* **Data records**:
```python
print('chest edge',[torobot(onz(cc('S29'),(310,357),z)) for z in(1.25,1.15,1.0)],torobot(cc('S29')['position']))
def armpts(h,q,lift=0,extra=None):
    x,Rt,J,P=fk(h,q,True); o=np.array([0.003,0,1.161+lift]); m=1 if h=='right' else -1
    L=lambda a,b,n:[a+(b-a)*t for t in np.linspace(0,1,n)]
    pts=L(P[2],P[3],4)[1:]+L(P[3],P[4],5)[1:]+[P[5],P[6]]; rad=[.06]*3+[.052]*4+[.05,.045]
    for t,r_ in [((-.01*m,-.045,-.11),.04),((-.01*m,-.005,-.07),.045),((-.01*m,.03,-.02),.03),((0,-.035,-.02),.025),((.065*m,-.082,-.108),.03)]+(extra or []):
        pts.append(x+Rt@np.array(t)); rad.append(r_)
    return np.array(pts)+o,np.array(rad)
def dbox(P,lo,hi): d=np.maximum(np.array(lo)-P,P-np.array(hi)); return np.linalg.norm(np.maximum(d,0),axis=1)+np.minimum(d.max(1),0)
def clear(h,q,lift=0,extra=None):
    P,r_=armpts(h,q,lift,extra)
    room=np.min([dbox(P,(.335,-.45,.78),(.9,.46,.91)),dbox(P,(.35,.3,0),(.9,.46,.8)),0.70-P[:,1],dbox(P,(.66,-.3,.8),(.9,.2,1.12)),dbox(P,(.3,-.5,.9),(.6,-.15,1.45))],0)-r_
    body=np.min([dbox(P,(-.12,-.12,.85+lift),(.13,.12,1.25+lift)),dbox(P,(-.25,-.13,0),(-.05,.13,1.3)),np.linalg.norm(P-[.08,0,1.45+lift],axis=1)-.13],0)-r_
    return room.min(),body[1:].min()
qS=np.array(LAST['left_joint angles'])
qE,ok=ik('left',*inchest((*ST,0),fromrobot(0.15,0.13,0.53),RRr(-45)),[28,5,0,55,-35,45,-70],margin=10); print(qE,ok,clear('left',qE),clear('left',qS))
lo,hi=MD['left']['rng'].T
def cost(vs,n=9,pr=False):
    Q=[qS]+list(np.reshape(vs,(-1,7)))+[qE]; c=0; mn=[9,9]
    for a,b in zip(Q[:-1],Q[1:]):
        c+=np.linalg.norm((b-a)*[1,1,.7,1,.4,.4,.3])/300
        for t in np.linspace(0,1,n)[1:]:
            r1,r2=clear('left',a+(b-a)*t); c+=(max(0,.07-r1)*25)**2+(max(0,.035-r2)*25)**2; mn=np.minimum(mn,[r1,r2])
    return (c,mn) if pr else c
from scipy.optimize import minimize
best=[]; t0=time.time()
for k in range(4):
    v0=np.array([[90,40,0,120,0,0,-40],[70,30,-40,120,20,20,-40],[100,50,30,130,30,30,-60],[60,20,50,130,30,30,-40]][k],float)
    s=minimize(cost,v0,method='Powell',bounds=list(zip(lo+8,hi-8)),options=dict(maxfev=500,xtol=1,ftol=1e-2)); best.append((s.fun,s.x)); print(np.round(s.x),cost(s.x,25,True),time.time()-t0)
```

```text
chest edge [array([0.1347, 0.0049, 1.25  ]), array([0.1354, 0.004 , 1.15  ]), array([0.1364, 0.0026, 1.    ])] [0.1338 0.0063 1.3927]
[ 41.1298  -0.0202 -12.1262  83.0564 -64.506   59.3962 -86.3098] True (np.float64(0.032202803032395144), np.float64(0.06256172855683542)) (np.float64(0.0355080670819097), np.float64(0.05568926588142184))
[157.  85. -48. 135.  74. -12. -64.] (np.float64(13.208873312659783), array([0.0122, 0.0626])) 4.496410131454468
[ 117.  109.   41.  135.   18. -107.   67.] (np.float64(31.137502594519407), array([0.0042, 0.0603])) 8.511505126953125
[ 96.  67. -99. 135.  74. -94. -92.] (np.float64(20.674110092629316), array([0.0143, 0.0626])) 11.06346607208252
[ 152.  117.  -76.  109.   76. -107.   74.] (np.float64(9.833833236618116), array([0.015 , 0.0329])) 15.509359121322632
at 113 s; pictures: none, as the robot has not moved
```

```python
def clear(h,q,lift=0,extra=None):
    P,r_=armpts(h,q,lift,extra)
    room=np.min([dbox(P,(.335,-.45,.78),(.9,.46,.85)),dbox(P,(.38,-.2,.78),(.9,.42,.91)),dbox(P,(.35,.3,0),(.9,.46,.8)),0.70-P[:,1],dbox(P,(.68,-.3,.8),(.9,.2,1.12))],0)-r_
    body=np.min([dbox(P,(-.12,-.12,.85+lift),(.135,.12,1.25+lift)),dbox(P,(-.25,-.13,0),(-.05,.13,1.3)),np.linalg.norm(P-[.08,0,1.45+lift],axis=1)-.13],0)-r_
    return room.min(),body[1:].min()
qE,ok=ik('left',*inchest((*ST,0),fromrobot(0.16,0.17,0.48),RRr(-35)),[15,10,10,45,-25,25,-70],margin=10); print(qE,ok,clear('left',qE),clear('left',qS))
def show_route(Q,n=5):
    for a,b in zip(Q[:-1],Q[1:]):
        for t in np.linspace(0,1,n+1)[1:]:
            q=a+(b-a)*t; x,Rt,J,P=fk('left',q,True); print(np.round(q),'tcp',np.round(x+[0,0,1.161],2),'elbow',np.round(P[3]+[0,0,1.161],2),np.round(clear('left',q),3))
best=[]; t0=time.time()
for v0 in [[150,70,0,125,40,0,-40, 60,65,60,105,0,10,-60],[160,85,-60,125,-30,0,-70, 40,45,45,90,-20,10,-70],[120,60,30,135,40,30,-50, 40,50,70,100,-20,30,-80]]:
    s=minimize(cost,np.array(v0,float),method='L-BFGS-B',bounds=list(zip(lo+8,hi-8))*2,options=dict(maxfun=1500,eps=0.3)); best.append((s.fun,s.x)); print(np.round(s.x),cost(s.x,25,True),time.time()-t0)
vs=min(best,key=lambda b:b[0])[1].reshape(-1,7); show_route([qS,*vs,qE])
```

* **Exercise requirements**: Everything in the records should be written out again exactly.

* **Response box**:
```python
print('chest edge',[torobot(onz(cc('S29'),(310,357),z)) for z in(1.25,1.15,1.0)],torobot(cc('S29')['position']))
def armpts(h,q,lift=0,extra=None):
    x,Rt,J,P=fk(h,q,True); o=np.array([0.003,0,1.161+lift]); m=1 if h=='right' else -1
    L=lambda a,b,n:[a+(b-a)*t for t in np.linspace(0,1,n)]
    pts=L(P[2],P[3],4)[1:]+L(P[3],P[4],5)[1:]+[P[5],P[6]]; rad=[.06]*3+[.052]*4+[.05,.045]
    for t,r_ in [((-.01*m,-.045,-.11),.04),((-.01*m,-.005,-.07),.045),((-.01*m,.03,-.02),.03),((0,-.035,-.02),.025),((.065*m,-.082,-.108),.03)]+(extra or []):
        pts.append(x+Rt@np.array(t)); rad.append(r_)
    return np.array(pts)+o,np.array(rad)
def dbox(P,lo,hi): d=np.maximum(np.array(lo)-P,P-np.array(hi)); return np.linalg.norm(np.maximum(d,0),axis=1)+np.minimum(d.max(1),0)
def clear(h,q,lift=0,extra=None):
    P,r_=armpts(h,q,lift,extra)
    room=np.min([dbox(P,(.335,-.45,.78),(.9,.46,.91)),dbox(P,(.35,.3,0),(.9,.46,.8)),0.70-P[:,1],dbox(P,(.66,-.3,.8),(.9,.2,1.12)),dbox(P,(.3,-.5,.9),(.6,-.15,1.45))],0)-r_
    body=np.min([dbox(P,(-.12,-.12,.85+lift),(.13,.12,1.25+lift)),dbox(P,(-.25,-.13,0),(-.05,.13,1.3)),np.linalg.norm(P-[.08,0,1.45+lift],axis=1)-.13],0)-r_
    return room.min(),body[1:].min()
qS=np.array(LAST['left_joint angles'])
qE,ok=ik('left',*inchest((*ST,0),fromrobot(0.15,0.13,0.53),RRr(-45)),[28,5,0,55,-35,45,-70],margin=10); print(qE,ok,clear('left',qE),clear('left',qS))
lo,hi=MD['left']['rng'].T
def cost(vs,n=9,pr=False):
    Q=[qS]+list(np.reshape(vs,(-1,7)))+[qE]; c=0; mn=[9,9]
    for a,b in zip(Q[:-1],Q[1:]):
        c+=np.linalg.norm((b-a)*[1,1,.7,1,.4,.4,.3])/300
        for t in np.linspace(0,1,n)[1:]:
            r1,r2=clear('left',a+(b-a)*t); c+=(max(0,.07-r1)*25)**2+(max(0,.035-r2)*25)**2; mn=np.minimum(mn,[r1,r2])
    return (c,mn) if pr else c
from scipy.optimize import minimize
best=[]; t0=time.time()
for k in range(4):
    v0=np.array([[90,40,0,120,0,0,-40],[70,30,-40,120,20,20,-40],[100,50,30,130,30,30,-60],[60,20,50,130,30,30,-40]][k],float)
    s=minimize(cost,v0,method='Powell',bounds=list(zip(lo+8,hi-8)),options=dict(maxfev=500,xtol=1,ftol=1e-2)); best.append((s.fun,s.x)); print(np.round(s.x),cost(s.x,25,True),time.time()-t0)
```

```text
chest edge [array([0.1347, 0.0049, 1.25  ]), array([0.1354, 0.004 , 1.15  ]), array([0.1364, 0.0026, 1.    ])] [0.1338 0.0063 1.3927]
[ 41.1298  -0.0202 -12.1262  83.0564 -64.506   59.3962 -86.3098] True (np.float64(0.032202803032395144), np.float64(0.06256172855683542)) (np.float64(0.0355080670819097), np.float64(0.05568926588142184))
[157.  85. -48. 135.  74. -12. -64.] (np.float64(13.208873312659783), array([0.0122, 0.0626])) 4.496410131454468
[ 117.  109.   41.  135.   18. -107.   67.] (np.float64(31.137502594519407), array([0.0042, 0.0603])) 8.511505126953125
[ 96.  67. -99. 135.  74. -94. -92.] (np.float64(20.674110092629316), array([0.0143, 0.0626])) 11.06346607208252
[ 152.  117.  -76.  109.   76. -107.   74.] (np.float64(9.833833236618116), array([0.015 , 0.0329])) 15.509359121322632
at 113 s; pictures: none, as the robot has not moved
```

```python
def clear(h,q,lift=0,extra=None):
    P,r_=armpts(h,q,lift,extra)
    room=np.min([dbox(P,(.335,-.45,.78),(.9,.46,.85)),dbox(P,(.38,-.2,.78),(.9,.42,.91)),dbox(P,(.35,.3,0),(.9,.46,.8)),0.70-P[:,1],dbox(P,(.68,-.3,.8),(.9,.2,1.12))],0)-r_
    body=np.min([dbox(P,(-.12,-.12,.85+lift),(.135,.12,1.25+lift)),dbox(P,(-.25,-.13,0),(-.05,.13,1.3)),np.linalg.norm(P-[.08,0,1.45+lift],axis=1)-.13],0)-r_
    return room.min(),body[1:].min()
qE,ok=ik('left',*inchest((*ST,0),fromrobot(0.16,0.17,0.48),RRr(-35)),[15,10,10,45,-25,25,-70],margin=10); print(qE,ok,clear('left',qE),clear('left',qS))
def show_route(Q,n=5):
    for a,b in zip(Q[:-1],Q[1:]):
        for t in np.linspace(0,1,n+1)[1:]:
            q=a+(b-a)*t; x,Rt,J,P=fk('left',q,True); print(np.round(q),'tcp',np.round(x+[0,0,1.161],2),'elbow',np.round(P[3]+[0,0,1.161],2),np.round(clear('left',q),3))
best=[]; t0=time.time()
for v0 in [[150,70,0,125,40,0,-40, 60,65,60,105,0,10,-60],[160,85,-60,125,-30,0,-70, 40,45,45,90,-20,10,-70],[120,60,30,135,40,30,-50, 40,50,70,100,-20,30,-80]]:
    s=minimize(cost,np.array(v0,float),method='L-BFGS-B',bounds=list(zip(lo+8,hi-8))*2,options=dict(maxfun=1500,eps=0.3)); best.append((s.fun,s.x)); print(np.round(s.x),cost(s.x,25,True),time.time()-t0)
vs=min(best,key=lambda b:b[0])[1].reshape(-1,7); show_route([qS,*vs,qE])
```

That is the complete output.